Share premium account and capital redemption reserves no longer separately exist. These reserves have been incorporated into share capital. Any amount in a company's share premium account immediately before 1 July 1998 can still, however, be applied to:
- pay any premium on redemption of redeemable preference shares or debentures issued before 1 July 1998
- write off expenses incurred or discounts allowed before 1 July 1998 on share or debenture issues.
Some other consequences include:
- profits can be capitalised without issuing shares
- any consolidation or subdivision of share capital will be by number of shares and not par value
- companies will not have access to a share premium account to pay any premium on redemption of redeemable preference shares. There will be no distinction between par and premium and all redemptions must be from the proceeds of a fresh share issue or out of profits.
A company's internal management is now governed by its constitution and replaceable rules, as applicable. Replaceable rules comprise a limited set of rules for internal management, set out in the Corporations Law.
Replaceable rules apply to an existing company:
- if it repeals its constitution on or after 1 July 1998
- if it repeals its constitution and adopts a new constitution on or after 1 July 1998, to the extent that the new constitution does not displace or modify the replaceable rules.
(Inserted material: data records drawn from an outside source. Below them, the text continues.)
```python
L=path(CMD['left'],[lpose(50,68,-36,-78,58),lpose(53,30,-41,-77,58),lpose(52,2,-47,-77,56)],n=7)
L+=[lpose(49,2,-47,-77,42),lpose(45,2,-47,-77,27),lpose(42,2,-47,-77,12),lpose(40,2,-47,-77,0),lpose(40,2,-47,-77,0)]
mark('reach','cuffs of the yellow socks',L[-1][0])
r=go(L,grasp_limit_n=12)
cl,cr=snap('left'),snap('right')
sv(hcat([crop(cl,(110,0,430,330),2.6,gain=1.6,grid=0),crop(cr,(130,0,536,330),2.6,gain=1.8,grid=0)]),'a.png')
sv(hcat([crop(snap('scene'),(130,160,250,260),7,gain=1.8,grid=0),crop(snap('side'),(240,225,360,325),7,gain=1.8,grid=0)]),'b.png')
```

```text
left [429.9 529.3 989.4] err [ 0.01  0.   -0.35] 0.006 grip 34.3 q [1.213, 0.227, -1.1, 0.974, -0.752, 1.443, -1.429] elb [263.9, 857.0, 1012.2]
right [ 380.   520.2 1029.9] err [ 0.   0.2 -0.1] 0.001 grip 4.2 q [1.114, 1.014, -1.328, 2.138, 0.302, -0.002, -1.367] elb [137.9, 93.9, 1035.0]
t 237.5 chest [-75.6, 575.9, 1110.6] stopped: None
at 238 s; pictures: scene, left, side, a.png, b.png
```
Replaceable rules apply to all companies formed on or after
1 July 1998 to the extent that they are not displaced or
modified by the company's constitution.
Table A (the set of rules for internal management which operated before 1 July 1998) has been repealed. However, the rules in Table A continue to apply to existing companies to the same extent that they applied before 1 July 1998.
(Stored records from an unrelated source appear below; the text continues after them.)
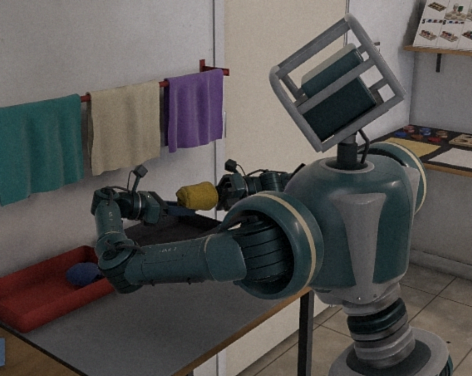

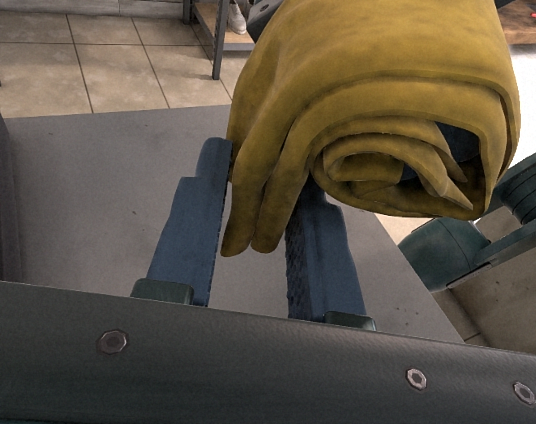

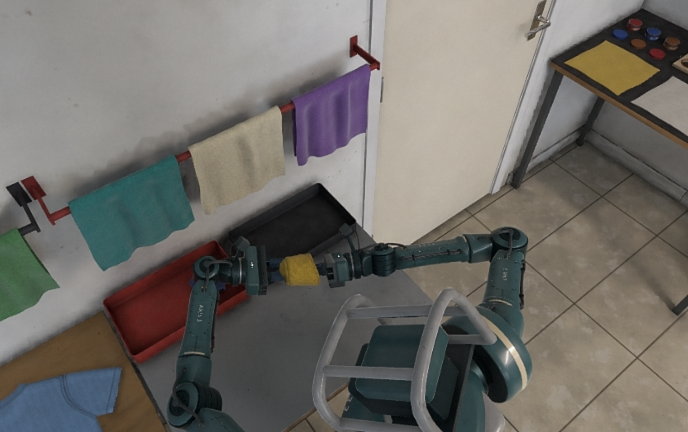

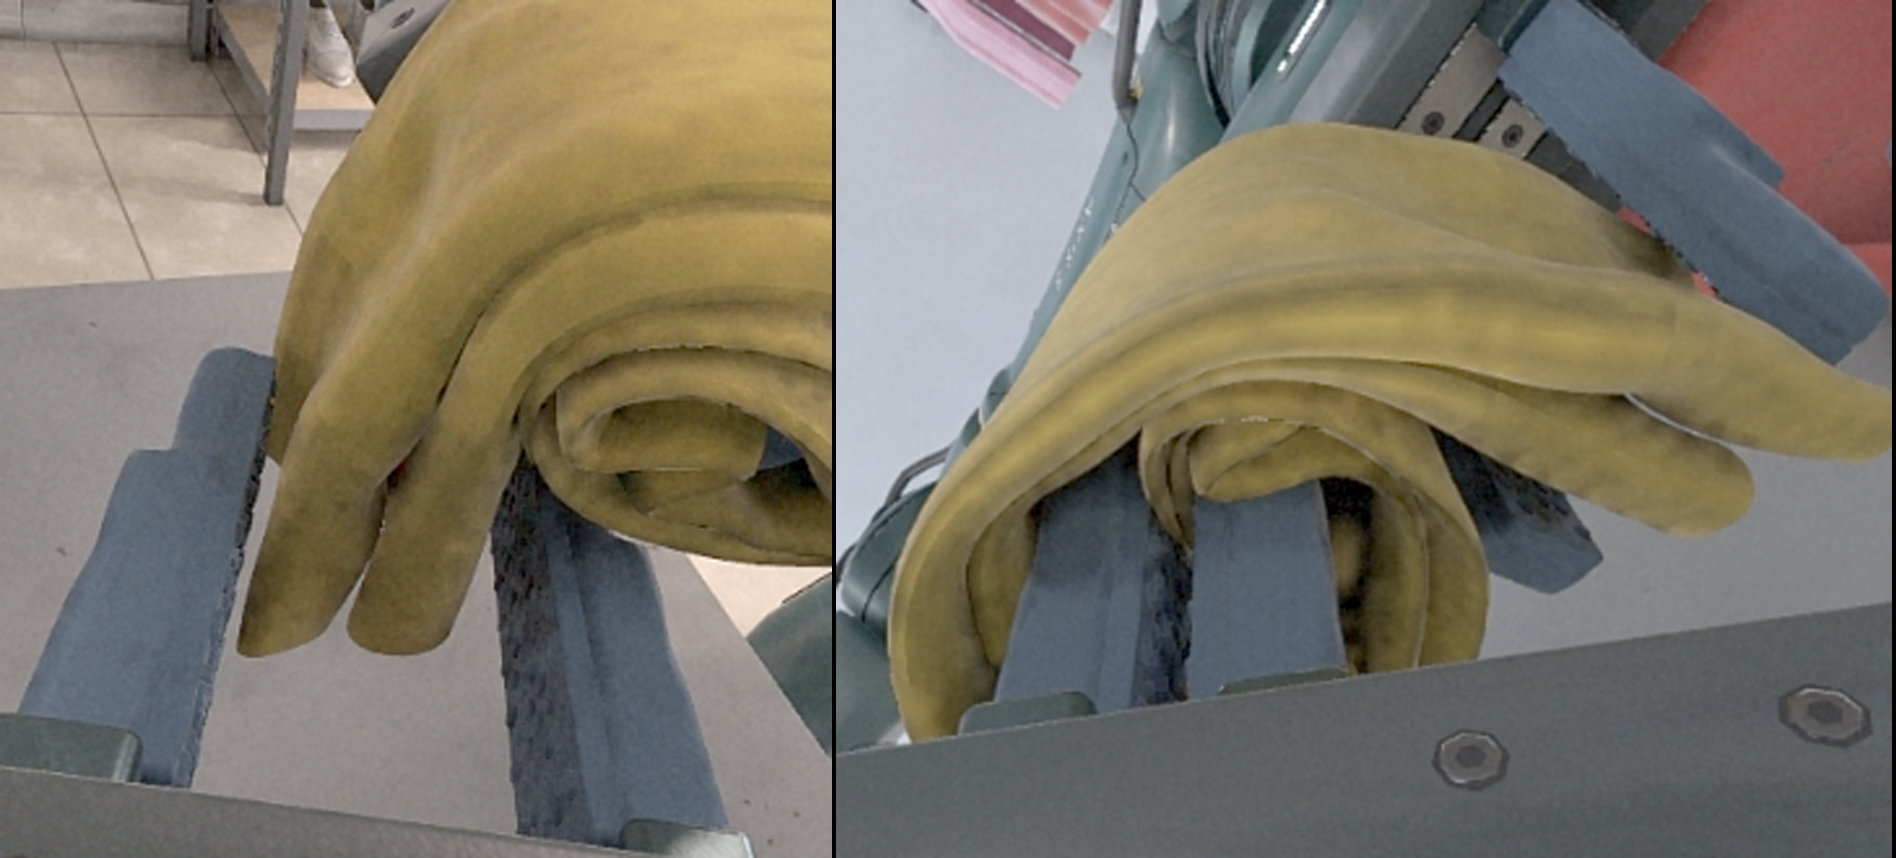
Some replaceable rules will be mandatory for public companies. At 1 July 1998, the only mandatory rule relates to the appointment of and voting by proxies.
- can be conducted using any form of technology which gives all members a reasonable opportunity to participate, and
- require 28 days notice in the case of Australian incorporated ASX listed companies and 21 days notice for all other companies.
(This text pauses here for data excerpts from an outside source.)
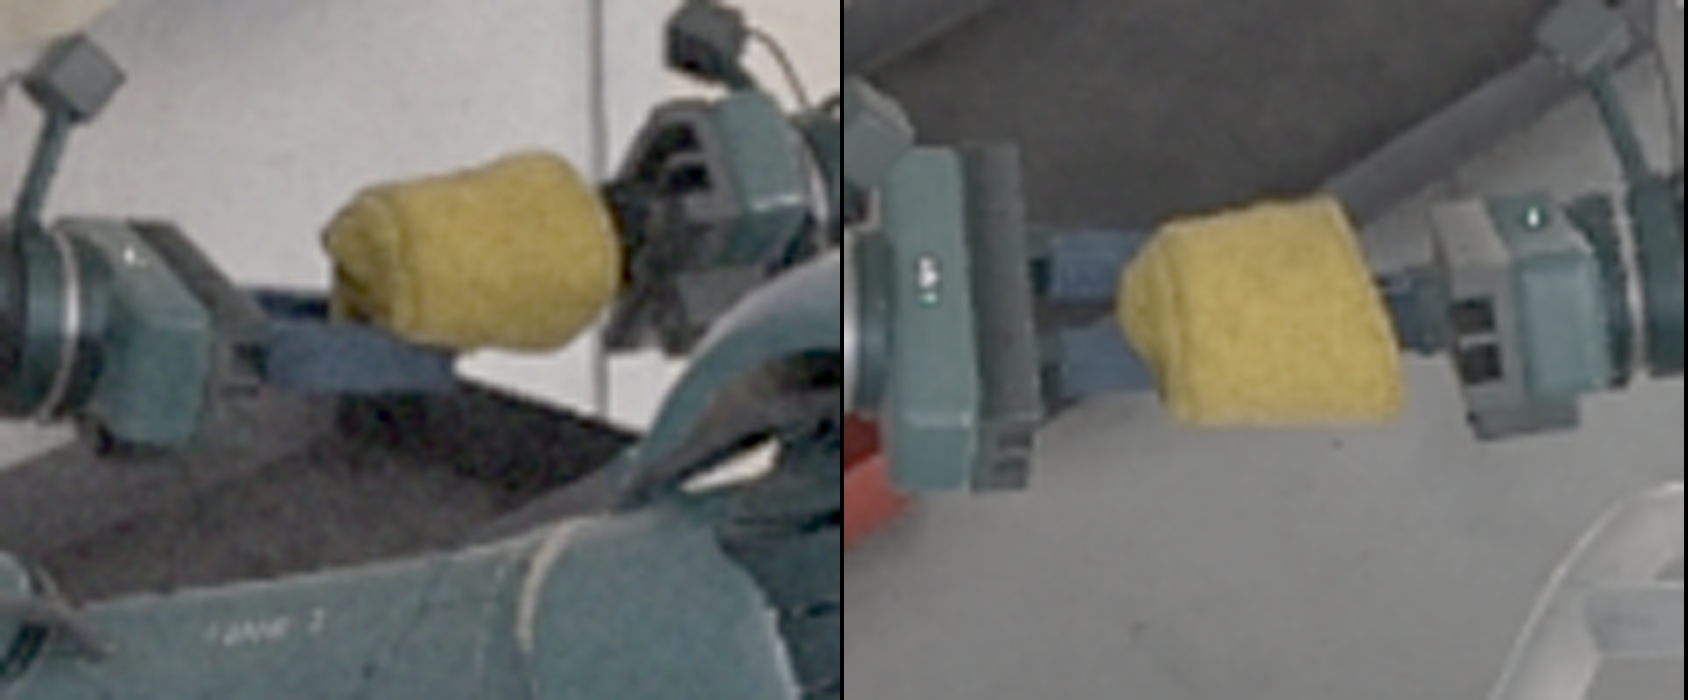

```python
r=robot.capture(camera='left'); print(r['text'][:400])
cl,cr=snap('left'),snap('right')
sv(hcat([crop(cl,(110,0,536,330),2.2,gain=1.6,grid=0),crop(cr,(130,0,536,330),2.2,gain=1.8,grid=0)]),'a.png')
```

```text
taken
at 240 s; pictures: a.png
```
General meetings of a proprietary company can be held by
circulating a resolution signed by all members (except a
resolution to remove the auditor).
Members holding 5% of votes or 100 members can require:
- directors to call a general meeting
- a proposed resolution to be put on the agenda for a general meeting and a statement about that proposed resolution to be distributed to all members.
At the annual general meeting of a company, members as a
whole must be given an opportunity to ask questions of
management and to ask the auditors about their audit
Proxy forms can be lodged by facsimile or other electronic means specified in the form of proxy. Notices of meeting for Australian incorporated ASX listed companies must include a place and facsimile number for proxies and may include an electronic address. Unless a company's constitution provides otherwise, a proxy can vote on a show of hands.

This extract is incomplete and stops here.